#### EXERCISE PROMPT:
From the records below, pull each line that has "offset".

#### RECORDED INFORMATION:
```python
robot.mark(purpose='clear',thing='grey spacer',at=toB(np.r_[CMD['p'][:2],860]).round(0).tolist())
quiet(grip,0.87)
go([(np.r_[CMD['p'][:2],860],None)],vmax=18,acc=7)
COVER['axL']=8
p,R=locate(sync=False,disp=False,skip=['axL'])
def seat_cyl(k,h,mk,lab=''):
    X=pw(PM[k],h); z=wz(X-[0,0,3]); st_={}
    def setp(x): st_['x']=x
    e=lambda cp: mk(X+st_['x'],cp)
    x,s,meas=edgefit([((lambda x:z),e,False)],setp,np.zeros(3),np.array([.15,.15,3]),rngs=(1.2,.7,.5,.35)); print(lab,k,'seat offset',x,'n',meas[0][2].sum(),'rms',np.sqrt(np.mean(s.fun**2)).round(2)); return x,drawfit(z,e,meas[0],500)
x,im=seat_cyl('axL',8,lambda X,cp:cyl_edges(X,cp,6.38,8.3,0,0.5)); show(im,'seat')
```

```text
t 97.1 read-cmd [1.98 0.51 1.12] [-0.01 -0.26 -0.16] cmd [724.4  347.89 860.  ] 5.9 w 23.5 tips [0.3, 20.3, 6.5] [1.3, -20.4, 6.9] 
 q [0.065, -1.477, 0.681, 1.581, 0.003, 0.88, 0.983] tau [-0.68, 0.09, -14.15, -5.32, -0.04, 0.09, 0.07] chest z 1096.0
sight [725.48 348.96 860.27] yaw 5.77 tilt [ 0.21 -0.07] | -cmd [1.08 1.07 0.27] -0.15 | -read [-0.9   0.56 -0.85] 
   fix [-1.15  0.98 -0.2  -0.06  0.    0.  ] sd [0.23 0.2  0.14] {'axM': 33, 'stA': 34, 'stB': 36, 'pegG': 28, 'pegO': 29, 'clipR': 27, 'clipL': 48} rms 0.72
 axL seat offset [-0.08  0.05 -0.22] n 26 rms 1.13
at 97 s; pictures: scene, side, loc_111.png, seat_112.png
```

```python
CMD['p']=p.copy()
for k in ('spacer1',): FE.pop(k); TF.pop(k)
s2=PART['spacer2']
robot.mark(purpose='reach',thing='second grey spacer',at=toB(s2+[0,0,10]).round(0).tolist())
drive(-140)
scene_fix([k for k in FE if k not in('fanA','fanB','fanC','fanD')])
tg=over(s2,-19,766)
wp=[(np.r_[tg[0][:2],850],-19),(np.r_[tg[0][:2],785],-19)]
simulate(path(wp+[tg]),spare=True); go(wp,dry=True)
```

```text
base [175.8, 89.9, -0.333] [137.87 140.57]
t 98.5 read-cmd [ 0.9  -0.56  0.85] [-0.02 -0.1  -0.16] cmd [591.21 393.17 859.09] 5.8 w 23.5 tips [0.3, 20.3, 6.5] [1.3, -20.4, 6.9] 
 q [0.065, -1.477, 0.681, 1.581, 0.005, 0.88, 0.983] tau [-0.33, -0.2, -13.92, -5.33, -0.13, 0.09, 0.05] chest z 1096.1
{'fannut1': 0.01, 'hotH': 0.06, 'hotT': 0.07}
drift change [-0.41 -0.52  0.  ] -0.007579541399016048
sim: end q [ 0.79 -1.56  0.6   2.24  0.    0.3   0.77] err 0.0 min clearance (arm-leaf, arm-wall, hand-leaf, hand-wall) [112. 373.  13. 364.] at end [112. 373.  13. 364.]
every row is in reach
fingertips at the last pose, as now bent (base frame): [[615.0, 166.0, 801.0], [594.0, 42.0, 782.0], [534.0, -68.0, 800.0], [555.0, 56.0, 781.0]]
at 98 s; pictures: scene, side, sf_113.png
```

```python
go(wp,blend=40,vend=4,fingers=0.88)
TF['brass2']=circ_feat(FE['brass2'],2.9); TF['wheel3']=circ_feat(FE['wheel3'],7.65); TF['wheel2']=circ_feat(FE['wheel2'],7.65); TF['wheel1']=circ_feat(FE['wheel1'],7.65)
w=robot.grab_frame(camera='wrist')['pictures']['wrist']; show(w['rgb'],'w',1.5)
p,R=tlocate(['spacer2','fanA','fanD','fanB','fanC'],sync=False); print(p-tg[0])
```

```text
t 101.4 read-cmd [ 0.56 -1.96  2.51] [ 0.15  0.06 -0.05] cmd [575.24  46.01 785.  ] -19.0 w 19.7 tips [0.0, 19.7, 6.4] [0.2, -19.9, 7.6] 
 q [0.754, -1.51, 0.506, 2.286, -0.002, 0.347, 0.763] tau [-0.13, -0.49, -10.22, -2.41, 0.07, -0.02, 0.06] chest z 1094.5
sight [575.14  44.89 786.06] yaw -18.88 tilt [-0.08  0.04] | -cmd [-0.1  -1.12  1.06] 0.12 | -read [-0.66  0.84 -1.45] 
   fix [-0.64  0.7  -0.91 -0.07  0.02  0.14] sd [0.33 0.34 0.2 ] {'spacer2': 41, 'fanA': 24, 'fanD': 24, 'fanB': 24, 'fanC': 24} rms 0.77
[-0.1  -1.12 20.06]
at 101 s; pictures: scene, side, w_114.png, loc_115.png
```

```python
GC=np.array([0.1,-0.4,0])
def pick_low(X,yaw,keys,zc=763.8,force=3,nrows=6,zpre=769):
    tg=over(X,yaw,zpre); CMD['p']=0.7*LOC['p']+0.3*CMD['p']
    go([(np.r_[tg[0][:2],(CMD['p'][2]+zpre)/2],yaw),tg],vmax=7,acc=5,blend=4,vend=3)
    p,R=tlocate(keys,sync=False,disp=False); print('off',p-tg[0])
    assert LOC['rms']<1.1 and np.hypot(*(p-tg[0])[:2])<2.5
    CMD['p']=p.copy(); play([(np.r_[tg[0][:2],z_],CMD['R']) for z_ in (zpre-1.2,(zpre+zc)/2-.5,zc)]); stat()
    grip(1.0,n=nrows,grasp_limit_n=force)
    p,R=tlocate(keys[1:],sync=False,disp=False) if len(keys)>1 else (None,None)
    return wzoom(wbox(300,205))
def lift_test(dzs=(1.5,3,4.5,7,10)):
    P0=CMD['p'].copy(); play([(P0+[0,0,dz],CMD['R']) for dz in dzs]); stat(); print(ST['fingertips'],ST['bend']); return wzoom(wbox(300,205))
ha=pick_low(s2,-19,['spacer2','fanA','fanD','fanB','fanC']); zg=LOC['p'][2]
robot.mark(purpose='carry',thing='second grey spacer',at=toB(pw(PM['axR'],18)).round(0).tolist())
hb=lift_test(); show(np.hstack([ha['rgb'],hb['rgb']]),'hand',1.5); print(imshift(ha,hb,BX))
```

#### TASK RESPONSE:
    x,s,meas=edgefit([((lambda x:z),e,False)],setp,np.zeros(3),np.array([.15,.15,3]),rngs=(1.2,.7,.5,.35)); print(lab,k,'seat offset',x,'n',meas[0][2].sum(),'rms',np.sqrt(np.mean(s.fun**2)).round(2)); return x,drawfit(z,e,meas[0],500)
 axL seat offset [-0.08  0.05 -0.22] n 26 rms 1.13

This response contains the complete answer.